Some medicines aren’t suitable to use if you’re expecting or planning to become pregnant regardless of whether they’re prescribed or you purchase them at a drugstore or in a shop.


If you’re taking a prescription medication and you’re thinking of getting pregnant, speak to an expert.

Don’t take your medicine off without speaking to your doctor.

Find out about medications for pregnant women.

Infections and vaccinations

Certain diseases, such as rubella (German measles), can harm your baby if you contract them in the course of pregnancy.

A majority of people in the UK have been protected from rubella thanks to the widespread use of MMR, which is the measles, mumps as well as rubella (MMR) vaccination.

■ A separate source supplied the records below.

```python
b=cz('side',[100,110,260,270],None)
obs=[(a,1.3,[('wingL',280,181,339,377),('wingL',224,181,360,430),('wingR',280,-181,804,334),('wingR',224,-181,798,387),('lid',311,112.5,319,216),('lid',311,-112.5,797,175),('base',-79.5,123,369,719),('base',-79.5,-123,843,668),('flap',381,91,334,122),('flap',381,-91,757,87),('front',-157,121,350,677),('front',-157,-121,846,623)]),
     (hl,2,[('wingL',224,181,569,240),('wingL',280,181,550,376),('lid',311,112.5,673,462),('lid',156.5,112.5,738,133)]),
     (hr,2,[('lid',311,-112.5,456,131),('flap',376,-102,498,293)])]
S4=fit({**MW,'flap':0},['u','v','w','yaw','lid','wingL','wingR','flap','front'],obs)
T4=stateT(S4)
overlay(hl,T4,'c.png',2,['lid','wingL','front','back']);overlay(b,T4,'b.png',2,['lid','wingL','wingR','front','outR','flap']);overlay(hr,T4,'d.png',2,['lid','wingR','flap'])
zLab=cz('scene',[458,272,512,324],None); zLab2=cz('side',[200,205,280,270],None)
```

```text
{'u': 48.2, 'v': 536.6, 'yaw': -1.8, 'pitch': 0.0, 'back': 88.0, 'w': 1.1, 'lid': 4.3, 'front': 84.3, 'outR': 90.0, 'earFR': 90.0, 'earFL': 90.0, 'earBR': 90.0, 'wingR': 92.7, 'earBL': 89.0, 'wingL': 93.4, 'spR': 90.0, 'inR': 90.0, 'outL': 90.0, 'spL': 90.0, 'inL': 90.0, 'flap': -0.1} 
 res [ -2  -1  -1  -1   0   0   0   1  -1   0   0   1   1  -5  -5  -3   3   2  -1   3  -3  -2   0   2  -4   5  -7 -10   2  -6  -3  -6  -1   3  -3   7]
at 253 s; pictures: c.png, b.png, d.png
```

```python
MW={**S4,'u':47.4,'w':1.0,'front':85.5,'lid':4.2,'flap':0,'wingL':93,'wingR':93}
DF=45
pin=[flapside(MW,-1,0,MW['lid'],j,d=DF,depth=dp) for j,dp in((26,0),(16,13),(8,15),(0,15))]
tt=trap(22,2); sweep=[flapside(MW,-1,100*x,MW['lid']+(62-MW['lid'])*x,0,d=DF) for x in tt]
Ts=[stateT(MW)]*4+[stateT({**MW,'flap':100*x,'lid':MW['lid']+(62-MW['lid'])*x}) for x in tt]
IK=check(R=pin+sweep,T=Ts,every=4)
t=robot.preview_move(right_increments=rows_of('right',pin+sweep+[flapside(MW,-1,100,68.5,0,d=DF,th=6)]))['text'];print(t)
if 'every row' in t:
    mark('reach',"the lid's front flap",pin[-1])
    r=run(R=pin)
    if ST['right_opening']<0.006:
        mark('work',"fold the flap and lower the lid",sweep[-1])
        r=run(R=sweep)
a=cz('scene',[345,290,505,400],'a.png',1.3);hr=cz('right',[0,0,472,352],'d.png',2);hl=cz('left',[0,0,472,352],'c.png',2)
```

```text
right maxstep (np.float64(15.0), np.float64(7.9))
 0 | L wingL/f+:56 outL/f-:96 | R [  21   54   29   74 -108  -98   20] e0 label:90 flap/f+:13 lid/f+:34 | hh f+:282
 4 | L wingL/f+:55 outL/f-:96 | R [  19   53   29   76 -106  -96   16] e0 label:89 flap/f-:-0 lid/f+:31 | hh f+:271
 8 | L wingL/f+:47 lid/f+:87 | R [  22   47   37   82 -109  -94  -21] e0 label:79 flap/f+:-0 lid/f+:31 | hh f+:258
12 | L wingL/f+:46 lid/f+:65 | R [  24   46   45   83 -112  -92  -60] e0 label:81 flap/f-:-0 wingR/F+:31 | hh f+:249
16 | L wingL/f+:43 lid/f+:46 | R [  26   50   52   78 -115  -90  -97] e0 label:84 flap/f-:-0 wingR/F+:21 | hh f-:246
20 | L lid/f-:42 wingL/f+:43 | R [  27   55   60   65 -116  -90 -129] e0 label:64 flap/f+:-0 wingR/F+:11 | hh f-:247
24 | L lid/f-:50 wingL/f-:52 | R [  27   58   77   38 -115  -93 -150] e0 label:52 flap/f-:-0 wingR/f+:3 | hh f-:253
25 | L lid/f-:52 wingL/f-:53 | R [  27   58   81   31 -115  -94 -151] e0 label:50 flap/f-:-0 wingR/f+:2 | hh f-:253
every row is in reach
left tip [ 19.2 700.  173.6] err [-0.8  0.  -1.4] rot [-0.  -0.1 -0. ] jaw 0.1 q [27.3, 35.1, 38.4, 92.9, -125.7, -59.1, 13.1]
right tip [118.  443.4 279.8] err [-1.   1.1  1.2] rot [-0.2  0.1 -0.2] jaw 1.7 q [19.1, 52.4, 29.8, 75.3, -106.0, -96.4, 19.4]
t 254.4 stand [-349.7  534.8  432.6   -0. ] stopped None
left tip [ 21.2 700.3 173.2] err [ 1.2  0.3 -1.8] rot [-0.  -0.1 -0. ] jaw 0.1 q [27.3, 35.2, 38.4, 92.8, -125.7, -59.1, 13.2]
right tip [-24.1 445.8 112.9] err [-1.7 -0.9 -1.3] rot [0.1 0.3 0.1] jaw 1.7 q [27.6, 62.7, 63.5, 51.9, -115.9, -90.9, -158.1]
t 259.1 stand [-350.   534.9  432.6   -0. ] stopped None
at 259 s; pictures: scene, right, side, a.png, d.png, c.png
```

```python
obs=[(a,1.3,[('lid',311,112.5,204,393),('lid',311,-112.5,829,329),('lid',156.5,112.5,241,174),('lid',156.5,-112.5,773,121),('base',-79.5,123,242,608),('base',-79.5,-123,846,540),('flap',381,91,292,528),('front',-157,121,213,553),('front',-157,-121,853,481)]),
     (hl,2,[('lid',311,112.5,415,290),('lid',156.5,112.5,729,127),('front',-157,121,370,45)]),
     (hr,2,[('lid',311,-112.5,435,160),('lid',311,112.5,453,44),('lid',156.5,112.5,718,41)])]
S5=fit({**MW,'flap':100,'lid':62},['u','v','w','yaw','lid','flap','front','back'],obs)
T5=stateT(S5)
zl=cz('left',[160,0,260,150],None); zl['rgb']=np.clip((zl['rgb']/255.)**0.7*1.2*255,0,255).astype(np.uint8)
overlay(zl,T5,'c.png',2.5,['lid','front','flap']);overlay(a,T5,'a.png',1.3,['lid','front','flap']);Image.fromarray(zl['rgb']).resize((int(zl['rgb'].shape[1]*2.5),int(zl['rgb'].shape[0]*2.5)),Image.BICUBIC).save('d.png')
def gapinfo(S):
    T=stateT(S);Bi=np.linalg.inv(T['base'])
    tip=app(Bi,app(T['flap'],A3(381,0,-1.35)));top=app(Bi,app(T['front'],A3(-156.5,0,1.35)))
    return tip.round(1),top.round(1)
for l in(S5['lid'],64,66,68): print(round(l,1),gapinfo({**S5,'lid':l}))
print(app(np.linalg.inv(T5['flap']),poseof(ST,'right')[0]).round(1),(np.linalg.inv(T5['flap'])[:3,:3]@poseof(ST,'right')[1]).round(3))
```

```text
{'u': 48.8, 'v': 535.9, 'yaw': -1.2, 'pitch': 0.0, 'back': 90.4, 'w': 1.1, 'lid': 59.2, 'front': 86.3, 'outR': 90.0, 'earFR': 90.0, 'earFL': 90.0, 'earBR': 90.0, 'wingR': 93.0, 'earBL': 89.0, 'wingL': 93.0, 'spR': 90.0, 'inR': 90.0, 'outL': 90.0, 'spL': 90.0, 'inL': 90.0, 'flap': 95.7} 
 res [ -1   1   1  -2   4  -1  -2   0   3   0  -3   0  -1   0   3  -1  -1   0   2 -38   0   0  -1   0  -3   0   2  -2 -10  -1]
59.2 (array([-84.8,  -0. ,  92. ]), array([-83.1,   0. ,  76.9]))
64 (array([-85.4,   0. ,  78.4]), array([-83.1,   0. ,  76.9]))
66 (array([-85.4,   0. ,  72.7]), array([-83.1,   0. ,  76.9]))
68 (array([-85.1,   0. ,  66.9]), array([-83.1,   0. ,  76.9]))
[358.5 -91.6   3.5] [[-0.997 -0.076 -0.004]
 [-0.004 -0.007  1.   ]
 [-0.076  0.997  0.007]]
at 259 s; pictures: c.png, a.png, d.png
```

If you’re not sure if you’ve had two doses of MMR vaccination or are not sure if you’ve had it, consult your GP’s office to verify the history of your vaccination.

If you’ve missed all doses or have no record of it then you can receive the vaccines in your GP’s office.

It is advised to stay clear of becoming pregnant for a month following the MMR vaccination This means that you’ll require a method that is reliable for contraception.

Consult a physician in the event of a long-term illness

If you suffer from a chronic medical condition, such as diabetes or epilepsy this could impact the choices you make regarding your pregnancy, such as the location you would like to have your baby.

When you first become pregnant, discuss with your doctor or GP regarding becoming pregnant.

If you’re taking medicine to treat an illness, don’t stop the medication without consulting your doctor.

Tests for sickle cell and Thalassemia

Sickle cell disorder (SCD) and thalassemia are both blood disorders that can be inherited and mostly affect people who have ancestors from Africa and the Caribbean and The Mediterranean, India, Pakistan south as well as Southeast Asia, and the Middle East.

If you’re expecting and reside in England you can get testing for the screening of these conditions However, you don’t need to wait until you’re pregnant to take an exam.

In case you or your loved ones are worried that you could be a carrier of one of these conditions, maybe because one of your relatives is suffering from a blood disorder or is considered to be a carrier, it’s recommended to test before you start the family.

It is possible to request the test for free from the GP or an area sickle cell or Thalassemia Center.